Trilostane treatment in dogs with pituitary-dependent hyperadreno corticism

Objective To evaluate the efficacy of trilostane in treating dogs with pituitary-dependent hyperadrenocorticism. Design Prospective clinical trial using client-owned dogs with pituitary-dependent hyperadrenocorticism treated at University Veterinary Centre, Sydney from September 1999 to July 2001. Procedure Thirty dogs with pituitary-dependent hyperadrenocorticism treated with trilostane, a competitive inhibitor of 3beta-HSD, were monitored at days 10, 30 and 90 then 3-monthly by clinical examination tetracosactrin stimulation testing, urinary corticoid:creatinine ratio measurement and by client questionnaire.
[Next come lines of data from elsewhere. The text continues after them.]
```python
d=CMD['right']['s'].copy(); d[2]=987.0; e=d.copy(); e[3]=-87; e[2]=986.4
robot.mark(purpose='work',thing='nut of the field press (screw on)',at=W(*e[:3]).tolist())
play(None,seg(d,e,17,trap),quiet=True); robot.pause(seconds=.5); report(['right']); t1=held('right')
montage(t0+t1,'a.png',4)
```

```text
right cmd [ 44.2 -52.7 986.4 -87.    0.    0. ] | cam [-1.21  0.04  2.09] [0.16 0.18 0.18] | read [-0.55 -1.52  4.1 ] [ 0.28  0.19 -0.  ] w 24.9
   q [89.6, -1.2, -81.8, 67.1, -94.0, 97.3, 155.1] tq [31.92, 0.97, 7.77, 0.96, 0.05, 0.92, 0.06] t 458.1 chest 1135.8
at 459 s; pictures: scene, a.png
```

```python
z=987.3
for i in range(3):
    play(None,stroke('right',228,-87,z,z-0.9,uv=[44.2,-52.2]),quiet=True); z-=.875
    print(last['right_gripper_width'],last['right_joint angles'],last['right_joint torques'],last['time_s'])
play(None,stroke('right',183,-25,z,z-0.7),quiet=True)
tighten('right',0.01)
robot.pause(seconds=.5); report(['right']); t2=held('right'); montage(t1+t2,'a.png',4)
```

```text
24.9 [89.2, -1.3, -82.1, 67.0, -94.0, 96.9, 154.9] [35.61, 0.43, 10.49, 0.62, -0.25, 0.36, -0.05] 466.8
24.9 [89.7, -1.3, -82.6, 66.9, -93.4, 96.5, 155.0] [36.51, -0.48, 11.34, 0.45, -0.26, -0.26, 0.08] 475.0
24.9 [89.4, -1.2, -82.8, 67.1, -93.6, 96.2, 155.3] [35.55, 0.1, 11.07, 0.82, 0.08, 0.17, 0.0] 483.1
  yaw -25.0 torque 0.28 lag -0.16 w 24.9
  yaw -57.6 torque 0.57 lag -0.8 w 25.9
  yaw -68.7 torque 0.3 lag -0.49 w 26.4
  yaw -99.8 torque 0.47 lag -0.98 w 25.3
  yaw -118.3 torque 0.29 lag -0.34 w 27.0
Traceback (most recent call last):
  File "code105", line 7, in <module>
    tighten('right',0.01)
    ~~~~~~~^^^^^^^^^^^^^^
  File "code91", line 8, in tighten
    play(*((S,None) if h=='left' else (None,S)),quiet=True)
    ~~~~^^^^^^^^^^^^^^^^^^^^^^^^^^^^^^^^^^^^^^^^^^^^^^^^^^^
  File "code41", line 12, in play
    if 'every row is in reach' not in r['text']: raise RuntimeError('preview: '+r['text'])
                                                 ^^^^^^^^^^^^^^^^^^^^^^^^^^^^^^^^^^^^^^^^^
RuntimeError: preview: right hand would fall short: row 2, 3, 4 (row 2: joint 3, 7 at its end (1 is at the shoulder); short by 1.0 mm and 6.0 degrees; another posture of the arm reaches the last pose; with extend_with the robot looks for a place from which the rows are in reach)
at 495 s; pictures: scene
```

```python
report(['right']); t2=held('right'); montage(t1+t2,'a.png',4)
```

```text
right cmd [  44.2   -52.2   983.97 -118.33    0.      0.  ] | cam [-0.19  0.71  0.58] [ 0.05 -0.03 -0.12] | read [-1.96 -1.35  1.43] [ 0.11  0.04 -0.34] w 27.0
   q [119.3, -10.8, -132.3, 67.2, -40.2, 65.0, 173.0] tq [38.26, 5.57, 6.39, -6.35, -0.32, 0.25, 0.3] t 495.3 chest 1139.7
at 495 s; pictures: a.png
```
Results Twenty-nine of 30 dogs were successfully treated with trilostane (median dose 16.7 mg/kg; range 5.3 to 50 mg/kg, administered once daily); one responded favourably but died of unrelated disease before full control was achieved. Conclusion Trilostane administration controlled pituitary-dependent hyperadrenocorticism in these dogs. It was safe, effective and free of side-effects at the doses used. Most dogs were initially quite sensitive to the drug for 10 to 30 days, then required higher doses until a prolonged phase of stable dose requirements occurred. Urinary corticoid:creatinine ratio was useful in assessing duration of drug effect. Some dogs treated for more than 2 years required reduction or temporary cessation of drug because of iatrogenic hypoadrenocorticism.